Authors:Shuva Das & Sherajul Mustajib Sharif*
It is generally perceived that refugees are curse for host countries though the former often play positive roles for the latter. The context of Bangladesh over hosting Rohingya refugees is portrayed in such a way that demonstrates they are solely an obvious danger for the country in the areas of its economy, politics, environment, health, and security. The above argument is true but it is a one-sided view which is enough to make hospitable Bangladeshis hostile against the Rohingya. Thus, it is crucial to explore in which areas the Rohingya have made positive contributions in Bangladesh. In this article, we intend to elucidate the economic benefits offered by the displaced Rohingya for the host country.

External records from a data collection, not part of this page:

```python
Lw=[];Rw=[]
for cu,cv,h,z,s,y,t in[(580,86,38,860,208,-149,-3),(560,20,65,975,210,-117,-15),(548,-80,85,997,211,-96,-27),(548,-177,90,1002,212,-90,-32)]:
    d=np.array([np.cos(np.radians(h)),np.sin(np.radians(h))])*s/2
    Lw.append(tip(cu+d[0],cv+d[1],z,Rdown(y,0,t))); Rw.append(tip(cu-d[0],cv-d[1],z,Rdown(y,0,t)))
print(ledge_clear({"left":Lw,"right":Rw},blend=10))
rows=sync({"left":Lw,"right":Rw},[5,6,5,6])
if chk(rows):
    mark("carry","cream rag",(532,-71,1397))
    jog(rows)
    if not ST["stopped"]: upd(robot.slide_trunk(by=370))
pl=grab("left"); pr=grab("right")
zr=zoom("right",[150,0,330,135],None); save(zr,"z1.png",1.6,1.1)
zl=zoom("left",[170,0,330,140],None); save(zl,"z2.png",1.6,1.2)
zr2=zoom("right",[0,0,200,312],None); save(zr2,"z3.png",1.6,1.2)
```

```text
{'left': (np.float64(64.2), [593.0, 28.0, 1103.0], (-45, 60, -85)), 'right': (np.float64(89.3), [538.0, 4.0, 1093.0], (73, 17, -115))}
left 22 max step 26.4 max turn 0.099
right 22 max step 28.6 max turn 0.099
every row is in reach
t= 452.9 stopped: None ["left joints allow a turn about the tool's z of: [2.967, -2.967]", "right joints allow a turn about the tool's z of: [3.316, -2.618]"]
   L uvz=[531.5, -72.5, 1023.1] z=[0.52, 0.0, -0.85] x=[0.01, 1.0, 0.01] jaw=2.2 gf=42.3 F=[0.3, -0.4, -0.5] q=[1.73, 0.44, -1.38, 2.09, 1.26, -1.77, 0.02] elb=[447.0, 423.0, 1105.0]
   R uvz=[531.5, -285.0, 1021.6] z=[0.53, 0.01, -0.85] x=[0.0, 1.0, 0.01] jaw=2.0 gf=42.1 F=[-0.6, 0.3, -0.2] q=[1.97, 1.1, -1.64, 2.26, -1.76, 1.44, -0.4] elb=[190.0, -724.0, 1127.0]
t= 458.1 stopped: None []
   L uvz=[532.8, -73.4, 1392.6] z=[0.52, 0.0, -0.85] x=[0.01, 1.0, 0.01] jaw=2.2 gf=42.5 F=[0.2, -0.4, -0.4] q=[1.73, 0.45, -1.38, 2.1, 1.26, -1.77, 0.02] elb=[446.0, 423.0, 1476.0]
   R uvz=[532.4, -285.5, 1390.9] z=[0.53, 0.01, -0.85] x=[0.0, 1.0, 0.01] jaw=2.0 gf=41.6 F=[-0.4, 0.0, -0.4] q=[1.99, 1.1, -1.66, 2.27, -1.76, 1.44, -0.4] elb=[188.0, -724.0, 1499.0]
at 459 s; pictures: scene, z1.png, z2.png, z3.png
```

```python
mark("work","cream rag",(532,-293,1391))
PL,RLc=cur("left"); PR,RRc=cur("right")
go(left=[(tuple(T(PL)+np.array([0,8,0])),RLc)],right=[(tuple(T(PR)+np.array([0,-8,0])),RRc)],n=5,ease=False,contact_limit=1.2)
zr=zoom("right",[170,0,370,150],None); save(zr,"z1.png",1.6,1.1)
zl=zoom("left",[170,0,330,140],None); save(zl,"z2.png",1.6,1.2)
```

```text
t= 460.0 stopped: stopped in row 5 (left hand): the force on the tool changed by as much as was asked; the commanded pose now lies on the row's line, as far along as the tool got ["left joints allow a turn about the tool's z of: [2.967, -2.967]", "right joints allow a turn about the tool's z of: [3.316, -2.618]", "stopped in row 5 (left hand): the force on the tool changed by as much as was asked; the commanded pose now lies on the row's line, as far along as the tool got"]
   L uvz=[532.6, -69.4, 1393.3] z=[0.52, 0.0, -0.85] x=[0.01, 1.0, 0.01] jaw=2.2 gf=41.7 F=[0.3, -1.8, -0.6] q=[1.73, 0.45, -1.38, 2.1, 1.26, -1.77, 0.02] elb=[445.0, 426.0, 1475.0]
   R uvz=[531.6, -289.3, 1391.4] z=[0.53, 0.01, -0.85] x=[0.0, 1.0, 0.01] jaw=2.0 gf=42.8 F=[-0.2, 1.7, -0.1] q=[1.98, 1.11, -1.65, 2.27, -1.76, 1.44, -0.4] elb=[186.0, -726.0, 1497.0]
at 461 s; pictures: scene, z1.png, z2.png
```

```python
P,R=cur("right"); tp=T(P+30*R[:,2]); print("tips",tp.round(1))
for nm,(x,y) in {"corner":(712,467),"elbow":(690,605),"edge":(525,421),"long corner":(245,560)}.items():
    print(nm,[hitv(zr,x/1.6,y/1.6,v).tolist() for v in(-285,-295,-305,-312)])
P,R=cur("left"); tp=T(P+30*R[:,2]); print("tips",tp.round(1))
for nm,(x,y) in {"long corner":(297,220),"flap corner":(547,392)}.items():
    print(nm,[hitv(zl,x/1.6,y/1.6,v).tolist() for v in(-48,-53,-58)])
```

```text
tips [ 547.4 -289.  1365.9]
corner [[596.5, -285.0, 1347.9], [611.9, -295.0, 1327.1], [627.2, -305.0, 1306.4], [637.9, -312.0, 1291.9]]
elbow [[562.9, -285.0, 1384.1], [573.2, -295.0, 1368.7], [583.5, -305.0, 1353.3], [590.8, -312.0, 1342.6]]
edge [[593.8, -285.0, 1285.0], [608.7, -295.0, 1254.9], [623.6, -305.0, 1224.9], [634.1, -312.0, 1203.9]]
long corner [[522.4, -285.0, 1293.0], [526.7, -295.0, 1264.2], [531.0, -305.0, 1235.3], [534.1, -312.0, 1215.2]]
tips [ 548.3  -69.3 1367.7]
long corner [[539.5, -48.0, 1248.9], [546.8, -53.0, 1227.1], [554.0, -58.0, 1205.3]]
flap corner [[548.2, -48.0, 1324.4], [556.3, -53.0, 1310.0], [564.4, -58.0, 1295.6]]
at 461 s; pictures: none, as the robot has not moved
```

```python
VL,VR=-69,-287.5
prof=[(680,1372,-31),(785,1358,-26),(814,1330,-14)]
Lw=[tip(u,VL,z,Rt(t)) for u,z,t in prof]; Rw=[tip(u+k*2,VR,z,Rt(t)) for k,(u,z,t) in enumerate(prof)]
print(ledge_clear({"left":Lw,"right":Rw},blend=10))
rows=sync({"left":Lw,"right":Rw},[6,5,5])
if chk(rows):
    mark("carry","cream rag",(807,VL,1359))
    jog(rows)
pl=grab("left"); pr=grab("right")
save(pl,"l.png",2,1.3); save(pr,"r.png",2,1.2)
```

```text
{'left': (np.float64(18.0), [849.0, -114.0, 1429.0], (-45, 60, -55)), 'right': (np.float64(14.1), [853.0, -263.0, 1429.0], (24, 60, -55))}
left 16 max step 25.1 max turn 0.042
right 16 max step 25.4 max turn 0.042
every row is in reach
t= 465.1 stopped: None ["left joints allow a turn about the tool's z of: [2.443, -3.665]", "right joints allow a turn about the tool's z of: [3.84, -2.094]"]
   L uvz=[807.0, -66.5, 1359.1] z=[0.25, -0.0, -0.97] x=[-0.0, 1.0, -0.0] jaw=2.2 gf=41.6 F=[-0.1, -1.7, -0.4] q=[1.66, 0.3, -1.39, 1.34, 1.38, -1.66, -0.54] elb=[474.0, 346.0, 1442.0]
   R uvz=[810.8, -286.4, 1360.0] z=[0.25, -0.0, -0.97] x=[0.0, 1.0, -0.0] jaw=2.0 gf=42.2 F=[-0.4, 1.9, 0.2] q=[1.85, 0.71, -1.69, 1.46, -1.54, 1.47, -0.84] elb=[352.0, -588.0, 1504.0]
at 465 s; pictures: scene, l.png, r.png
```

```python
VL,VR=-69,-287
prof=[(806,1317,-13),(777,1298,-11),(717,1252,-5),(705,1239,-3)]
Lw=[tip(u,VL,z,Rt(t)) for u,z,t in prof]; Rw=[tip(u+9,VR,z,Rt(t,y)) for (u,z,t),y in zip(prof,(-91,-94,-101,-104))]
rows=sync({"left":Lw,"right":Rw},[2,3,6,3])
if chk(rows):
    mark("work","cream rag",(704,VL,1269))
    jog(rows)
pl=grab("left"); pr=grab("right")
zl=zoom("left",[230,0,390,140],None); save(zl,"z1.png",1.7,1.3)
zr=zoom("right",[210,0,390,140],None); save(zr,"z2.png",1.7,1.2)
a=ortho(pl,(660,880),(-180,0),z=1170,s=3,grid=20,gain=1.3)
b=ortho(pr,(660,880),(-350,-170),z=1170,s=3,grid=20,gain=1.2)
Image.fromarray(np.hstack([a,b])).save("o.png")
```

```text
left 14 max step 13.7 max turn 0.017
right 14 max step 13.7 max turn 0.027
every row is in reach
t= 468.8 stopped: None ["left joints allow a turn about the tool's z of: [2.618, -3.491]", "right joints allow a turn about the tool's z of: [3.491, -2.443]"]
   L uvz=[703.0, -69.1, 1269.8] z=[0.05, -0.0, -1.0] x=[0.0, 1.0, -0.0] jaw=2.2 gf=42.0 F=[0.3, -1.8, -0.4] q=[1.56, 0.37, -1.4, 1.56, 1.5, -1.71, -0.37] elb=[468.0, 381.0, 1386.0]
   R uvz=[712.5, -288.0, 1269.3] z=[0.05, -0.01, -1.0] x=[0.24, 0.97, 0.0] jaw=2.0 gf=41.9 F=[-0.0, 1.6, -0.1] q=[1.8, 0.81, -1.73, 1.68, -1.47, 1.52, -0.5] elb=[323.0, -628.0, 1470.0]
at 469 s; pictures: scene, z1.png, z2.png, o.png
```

Brief Overview of the Rohingya Crisis
The Rohingya crisis is one of the worst humanitarian disasters in the modern world. The degree of violence and persecution taken against the Rohingya by the military of Myanmar has reached in an extremely horrendous extent in which an UN fact finding team in 2018 found genocidal elements. The Rohingya are an ethno-religious Muslim minority group of Myanmar. Though they have lived in Rakhine state of the country for centuries, to the Burmese government and Buddhists they are illegal Bengali immigrants who came from the present Bangladesh to Rakhine State for works during British colonial rule. The Burmese government withdrew their citizenship status through the “1982 Citizenship Act”, rendering them stateless. Since 1978, they have experienced several brutal military crackdowns and every time they have taken shelter in Bangladesh. In particular, since 2017 when the military of Myanmar launched “clearance operation” against the Rohingya in retaliation of an insurgent attack allegedly carried out by a Rohingya rebel group known as the Arakan Rohingya Salvation Army on several police posts, a significant number of Rohingya, over 740,000, have fled to Bangladesh from Myanmar. This number with the previously remaining Rohingya refugees has exceeded the one-million mark in the host country, intensifying the level of strain on it.
Economic Advantages Offered by the Rohingya Refugees
Bangladesh is a small developing country and with a population of about 16.7 million, it is the world’s eighth most populous country. In these circumstances, over one additional million Rohingya refugees are competing with cheaper labor against many local people for jobs in the Rohingya-hosted areas in the Cox’s Bazar district of the nation, and they have put extreme pressure on its limited resources. Nonetheless, to graduate from the pool of the UN’s Least Developed Countries, with the massive refugee burden Bangladesh successfully accomplished all three required criteria in 2018 and is on track to be graduated by 2024. On an average, the real GDP growth of the country from 2017 to the running 2020 has also remained stable at around 7.70. The Rohingya influx has immense significance on the thriving economy of Bangladesh.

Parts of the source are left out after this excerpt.